6, connectivity analysis (LinkAnalysis)
Connectivity analysis is based on the graph theory in mathematics (graphtheory), through the relationship between the records to develop a model, it is the relationship as the main body, by people and people, things and things or people and things of the relationship between the development of a considerable number of applications. For example, the telecommunication service industry can use link analysis to collect the time and frequency of the customer’s use of the phone, and then deduce the customer’s preference for use, and put forward a plan that is beneficial to the company. In addition to the telecom industry, more and more marketing companies are also using link analysis to do research that benefits their businesses.
7, OLAP analysis (On-LineAnalyticProcessing; OLAP)
Strictly speaking, OLAP analysis is not considered a special data mining technology, but through the online analytic processing tools, the user can more clearly understand the potential meaning of the data hidden. As with some visualization techniques, this can be done through charts or graphs, which are much more user-friendly. Such tools also support the goal of turning data into information.
8, NeuralNetworks (NeuralNetworks)
Neural Networks are a repetitive learning method, a series of examples will be handed over to the learning, so that it can be summarized in a distinguishable style. If faced with a new example, the neural network can be summarized according to its past learning results and derive new results, which is a kind of machine learning. Data mining related problems can also be adopted in the way of neural learning, and its learning effect is very correct and can do the prediction function.
9, discriminant analysis (DiscriminantAnalysis)
When the problem encountered by the dependent variable is qualitative (categorical), and the independent variable (predictor) for quantitative (metric), discriminant analysis is a very appropriate technology, usually applied to solve the problem of classification.

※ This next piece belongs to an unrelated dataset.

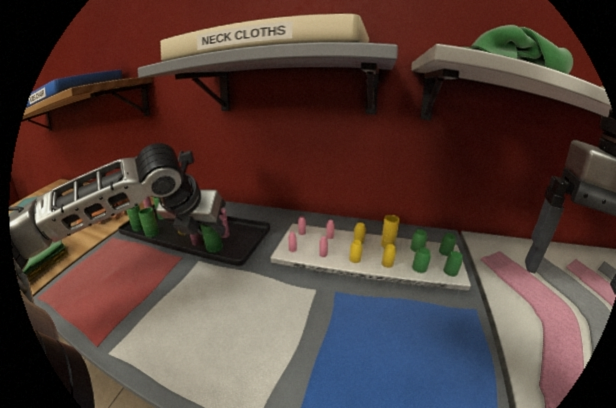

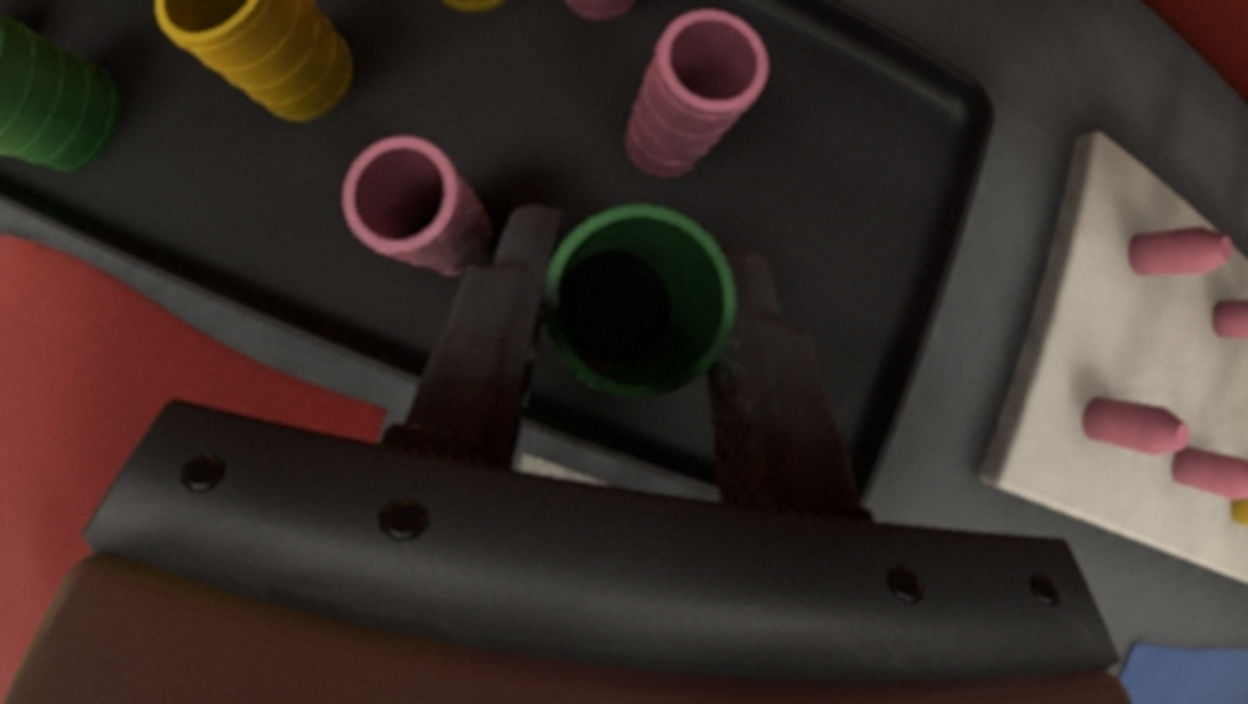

If the dependent variable consists of two groups, it is called Two-Group Discriminant Analysis (Two-GroupDiscriminantAnalysis); if it consists of multiple groups, it is called Multiple Discriminant Analysis (MultipleDiscriminantAnalysis; MDA).
(1) Finding linear combinations of predictor variables that maximize the ratio of between-group variation to within-group variation, each of which is uncorrelated with any previously obtained linear combination.
(2) Check whether the centers of gravity of the groups differ.
(3) Find out which predictor variables have the greatest differentiating power.
(4) Assign a new subject to a group based on the value of that subject’s predictor variable.
When the group in a discriminant analysis does not meet the assumption of normal distribution, Rogers regression analysis is a good alternative. Rogies regression analysis does not predict whether an event (EVENT) will occur or not, but rather the odds of that event. It assumes that the relationship between the independent variable and the dependent variable is in the shape of an S line, and when the independent variable is very small, the value of the chance is close to zero; when the value of the independent variable slowly increases, the value of the chance increases along the curve, and when it increases to a certain extent, the curve coefficient begins to decrease, so the value of the chance is between 0 and 1.